L'entreprise est assez honorable pour la nation . Elle contribue à nous assurer l'honneur de rendre notre langue, la langue des étrangers, et puisque c'est la seule gloire qui nous reste, il ne faut pas la négliger .
Permettez-moi donc de vous importuner encore, pour savoir quels effets je pourrais prendre . Je supporterais volontiers la perte qu'on pourrait y faire ; et vous pourriez aisément avoir la bonté de faire cet arrangement . Ne pourrait-on pas, par exemple, me donner pour quatre cents louis d'effets, pour m'être délivrés dans six mois ? Ces effets demeureraient entre vos mains .
En ce cas, ne pourriez-vous pas avoir la bonté de fournir pour trois cents louis de billets, payables dans trois termes, cent louis dans trois mois, cent dans six mois, et cent dans neuf ? Je me rendrais même responsable de ces trois cents louis, et l'on tirerait des cent autres ce qu'on pourrait . C'est un objet bien médiocre .

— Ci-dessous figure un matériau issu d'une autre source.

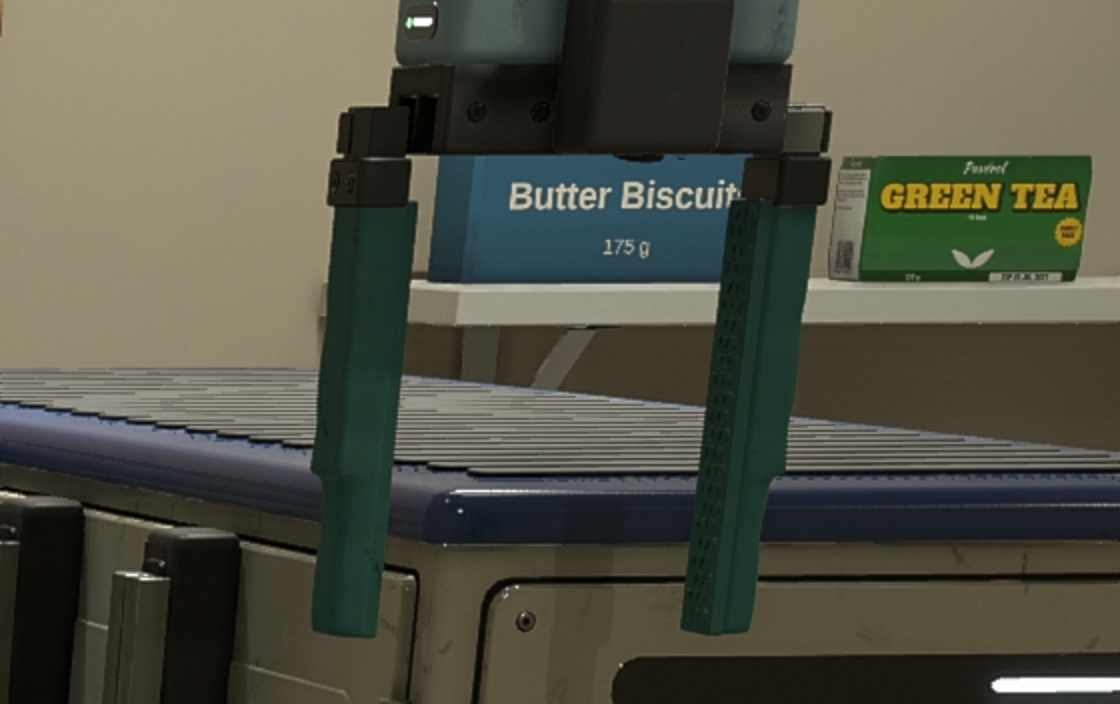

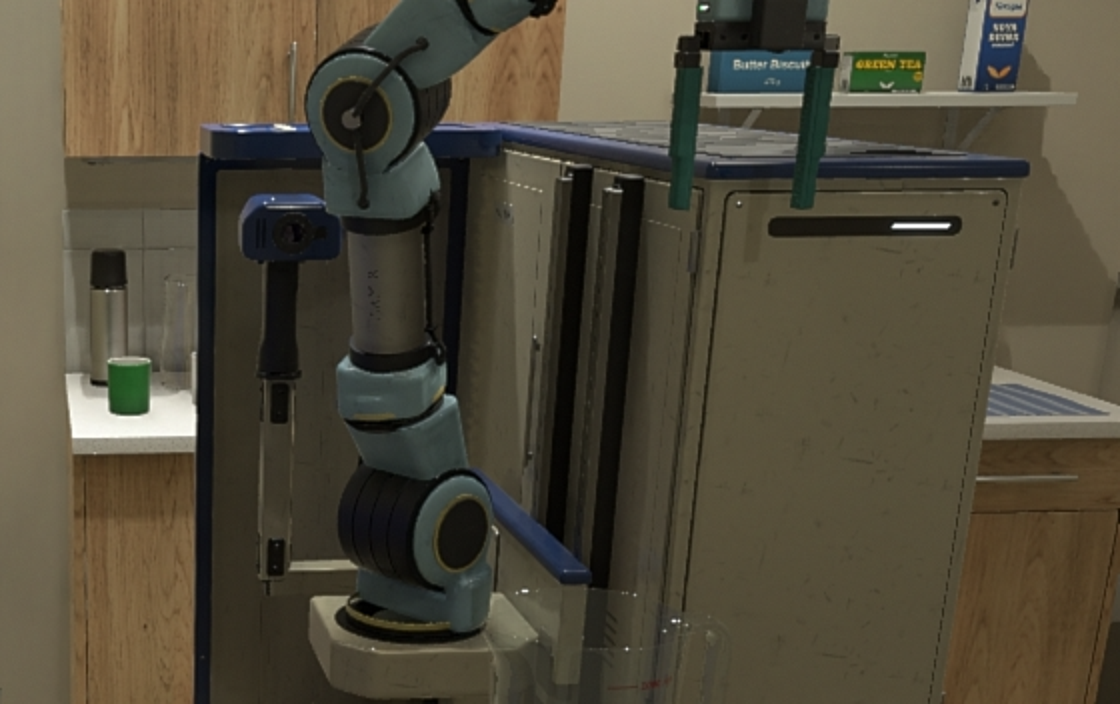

Mais l'entreprise qu'on se propose, étant d'environ cinquante mille francs , et ayant résolu de ne pas recevoir un sou du public avant l'exécution, nous sommes obligés de nous assurer quelques secours . Je vous demande en grâce que la modicité de l'objet ne vous rebute pas, vous ferez une très belle action dont le public vous saura gré ; c'est une chose à laquelle vous êtes accoutumé .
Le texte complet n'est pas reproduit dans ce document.